There have been many changes for gig workers since before the pandemic. For example, pay rates for some industrial workers have risen by 40%. However, attracting contingents and keeping them engaged — from light industrial workers to high-end computer engineers — takes more than just increasing pay. It’s about listening to what they want and adapting to meet the unique needs of particular groups of workers.
“The biggest thing for us is we understand not just the market, but we understand the workforce,” said Cathy Penrod, director of workforce management, Menasha Packaging. “[I] and my team will go out and we will do focus groups to learn what the workforce wants.”
Penrod and other contingent workforce experts weighed in on what it takes during a panel discussion titled “Talent in the Driver’s Seat: New Perspectives on Managing Gig Workers” at SIA’s Collaboration in the Gig Economy conference held late September in Dallas. It was moderated by Subadhra Sriram, editor and publisher, media products, at SIA.
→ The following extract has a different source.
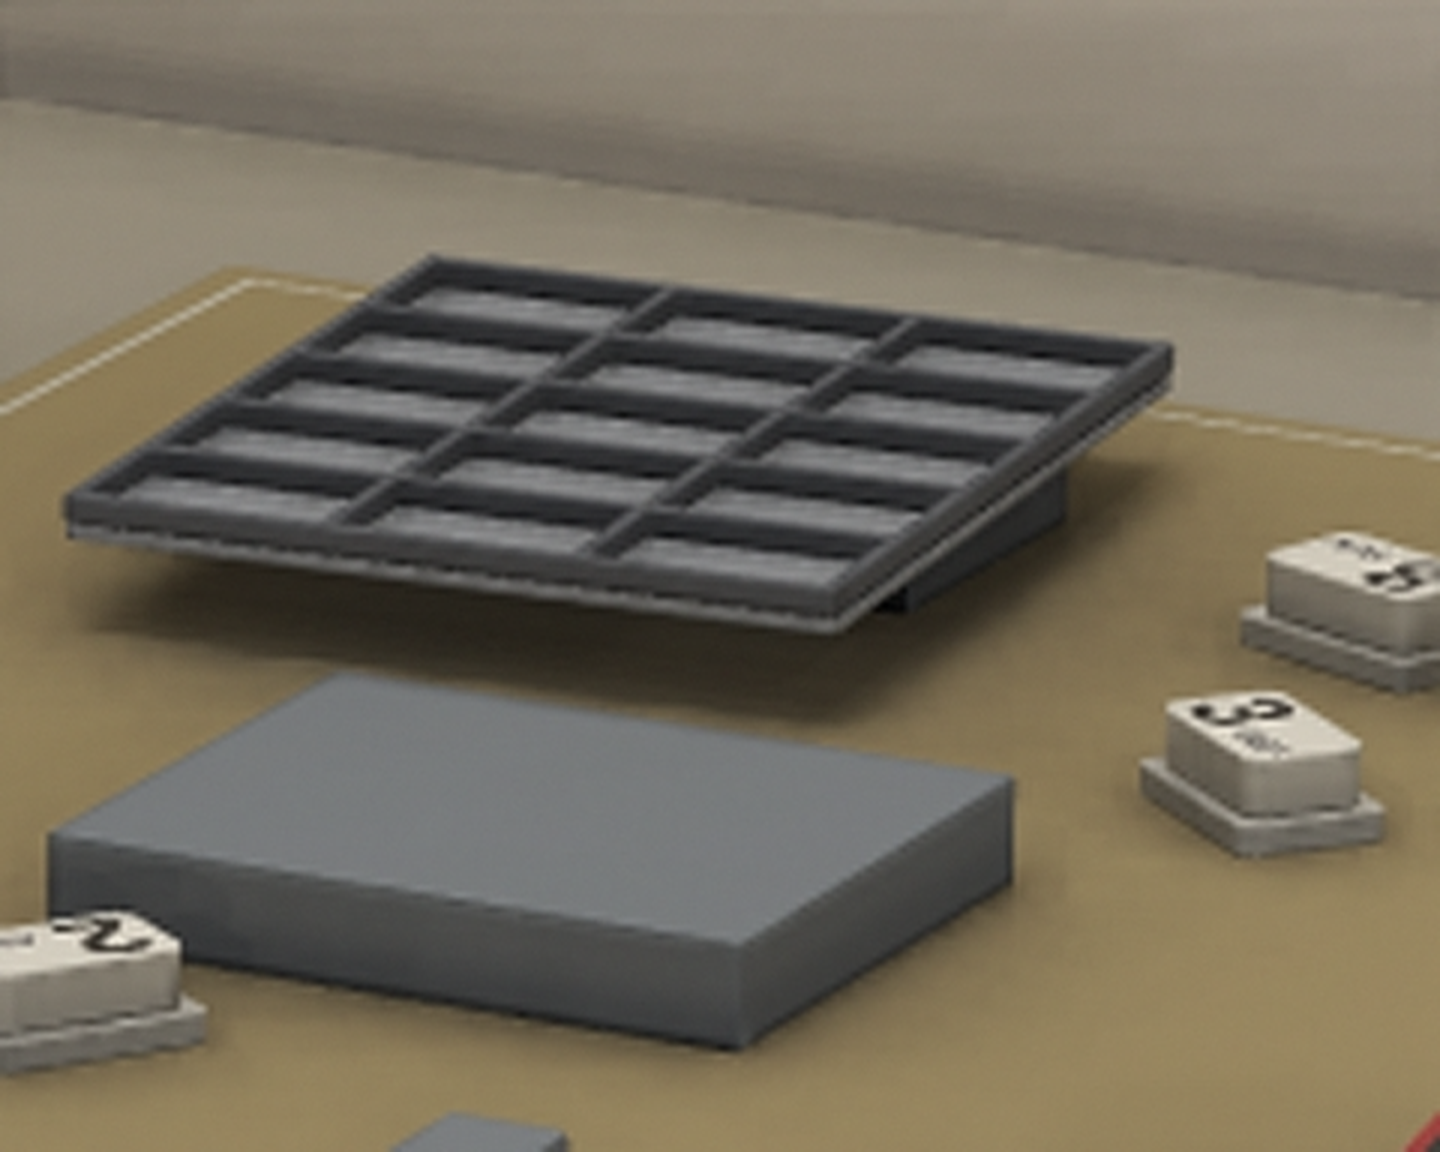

One example of change Penrod’s organization made based on worker feedback was in how workers enter some types of facilities. Contingents had been standing in line to get inside, but there were concerns that some workers were jumping the line, leading to problems.
“They now come to work, they don’t have to get up at three in the morning to try and make their shift,” she said. “They can get there, they sign in, they’re confirmed, and then they feel more comfortable because there isn’t somebody trying to jump the line.”
While Penrod discussed industrial contingents, fellow panelist Scott Eastin, director, Durand Technology Services Corp., commented on the needs of high-end technical contingents — those whose work might include Microsoft Azure or cloud security technologies.
“They’re looking for the same things that a lot of professionals in the audience are looking for,” Eastin said. “They want long-term work. They want to know that they are going to get paid on time. They want to have someone that understands what they’re going through because, quite frankly, working with high-end engineering talent and dealing with a lot of artists — that is the way that we approach them — and their currency is, obviously, being paid, but also their knowledge.”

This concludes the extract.